Dora M

Dora M.

In January, 2011, I acquired an unnatural cough. It sounded like a bull moose making his bellow through a pinched balloon. It got my attention so I went to the doctor four times in four months. My doctor was placid and told me again and again it was allergies. On the fourth visit to my doctor, in April 2011 I refused to be dismissed so I asked him to consider what other many, various and unusual things could be causing my cough, as it is a line I use when I want my students to engage their brains. He ordered an X-Ray, and the rest is history. I wish country doctors could become more aware of lung cancer.

When my husband and I went back to get the results, the doctor told me to get my affairs in order because I had lung cancer and it was a killer. My husband and I squeezed our hands together so hard we probably bruised each other. I gathered my courage and told him I preferred to see a lung cancer specialist before I accepted my fate. He did his homework and referred me. We have three grown sons; they all began researching online for signs of hope with my diagnosis. They sent me a wealth of information and led me to the Inspire online group.

At my reference, I learned a tumor was wrapped around my bronchus, pulmonary artery, and over my heart. As it turns out, the tumor location was responsible for my scary cough, and it, no doubt, saved my life. It took several weeks for the tumor board to come to consensus about the best course of action. Knowing I had cancer and waiting for a treatment plan was almost unbearable. I finally began treatment at the end of May with two six-day rounds of cisplatin and etoposide (with a break between rounds) concurrently with radiation. Then they sent me home to recover for surgery.

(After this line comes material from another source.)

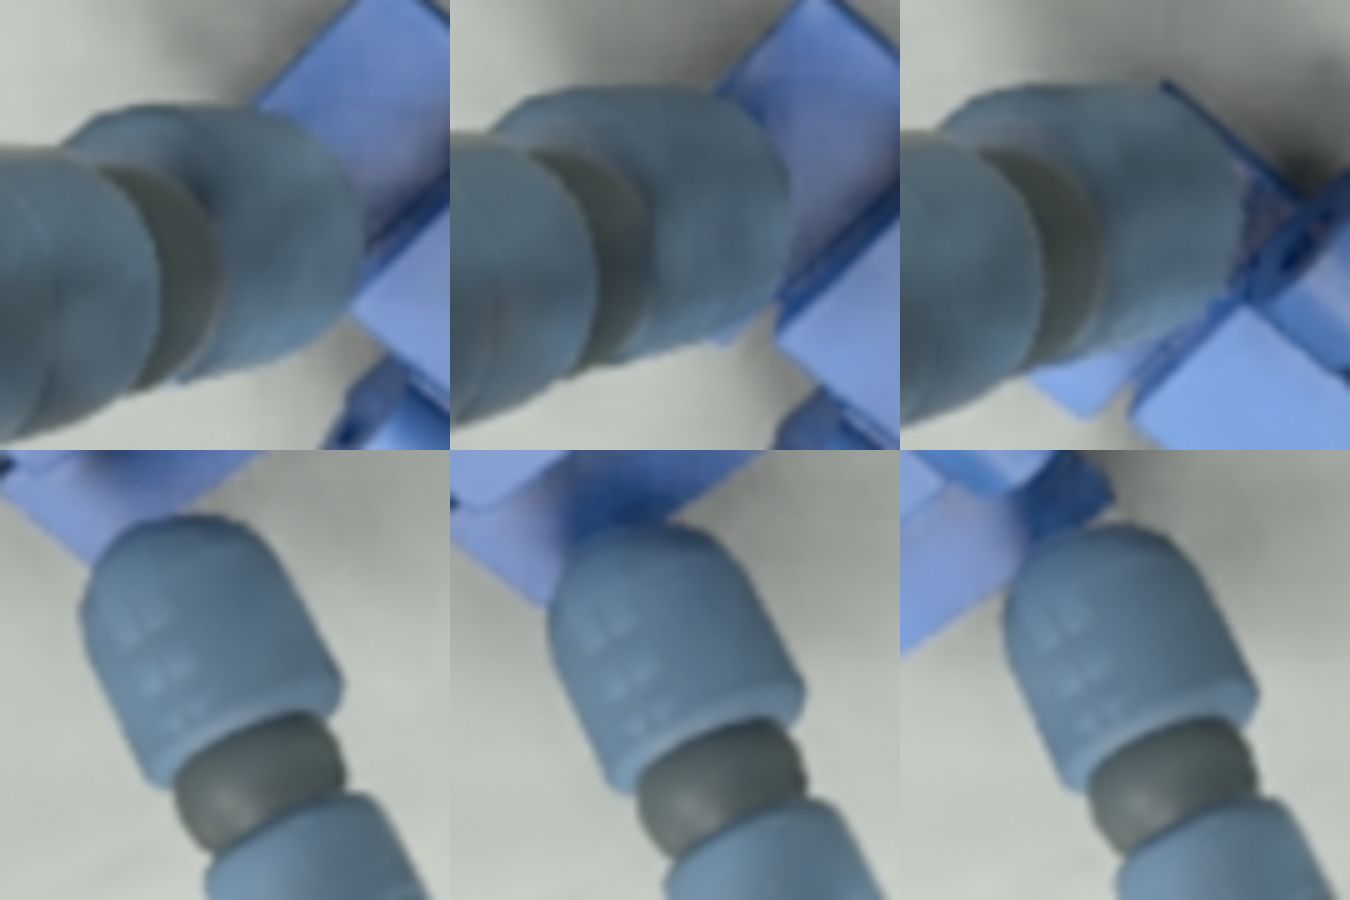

On July 22, 2011, after verifying my lymph nodes were clean, my surgeon proceeded with the left lung removal. Afterwards, I learned the tumor was grade 4, undifferentiated, Giant Cell, T2a N1Mx, EGFR positive. According to my research, giant-cell carcinoma of the lung is usually rapidly fatal and nearly all of the published cases have been described on the basis of postmortem findings. I have read that the five-year survival rate for giant cell cancer is about .5%. I have been an active participant on several lung cancer survivor sites, and I have only met one other woman who has survived this diagnosis beyond five years.

Beginning October, 2011, I received three rounds of cisplatin and chemo. I recovered and went back to teaching in January 2012. I continued to have checkups every three months after treatment.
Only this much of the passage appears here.